Una investigación científica reciente marcó un hito en la comprensión del Trastorno por Déficit de Atención e Hiperactividad (TDAH). El estudio analizó a más de mil niños para identificar de qué manera varía el cerebro en cada caso particular. Este avance promete transformar la forma en que los médicos entienden y tratan esta condición en el futuro.
De acuerdo al estudio publicado en JAMA Psychiatry, los expertos notaron que las clasificaciones actuales, basadas solo en la conducta, resultan insuficientes para captar la realidad del trastorno. «El TDAH se caracteriza por una considerable heterogeneidad clínica», afirmaron los autores.
Por esta razón, el equipo de investigación buscó marcadores biológicos más precisos que los simples test de síntomas. La ciencia utilizó modelos matemáticos avanzados para evaluar la estructura de los cerebros. Esta técnica funcionó de forma similar a las curvas de crecimiento que usan los pediatras para medir la altura o el peso.
Tres biotipos que revelan la diversidad del trastorno
Así, los investigadores pudieron cuantificar cuánto se alejaba cada niño de los patrones cerebrales considerados comunes o «normativos». Tras procesar los datos de cientos de participantes, surgieron tres perfiles o biotipos cerebrales claramente diferenciados.

El primero de ellos, denominado «biotipo 1», presentó los síntomas más severos. Estos niños mostraron una combinación de falta de atención, hiperactividad y, de forma muy marcada, dificultades para regular sus emociones.

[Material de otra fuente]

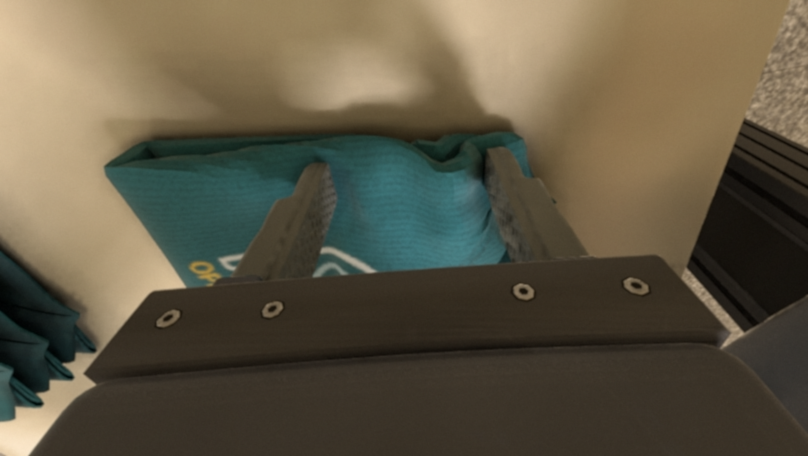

El segundo perfil, o «biotipo 2», se caracterizó por rasgos predominantes de hiperactividad e impulsividad. En estos casos, las alteraciones se localizaron en circuitos específicos del cerebro que controlan el modo en que las personas ejecutan sus acciones. Sus niveles de inatención fueron menores comparados con los otros grupos identificados.
Por su parte, el tercer perfil se centró de manera casi exclusiva en la falta de atención. Los científicos descubrieron que estos pacientes, agrupados en el «biotipo 3», poseen cambios en la parte superior del lóbulo frontal. Esta zona del cerebro es crucial para mantener la concentración en una tarea durante periodos prolongados.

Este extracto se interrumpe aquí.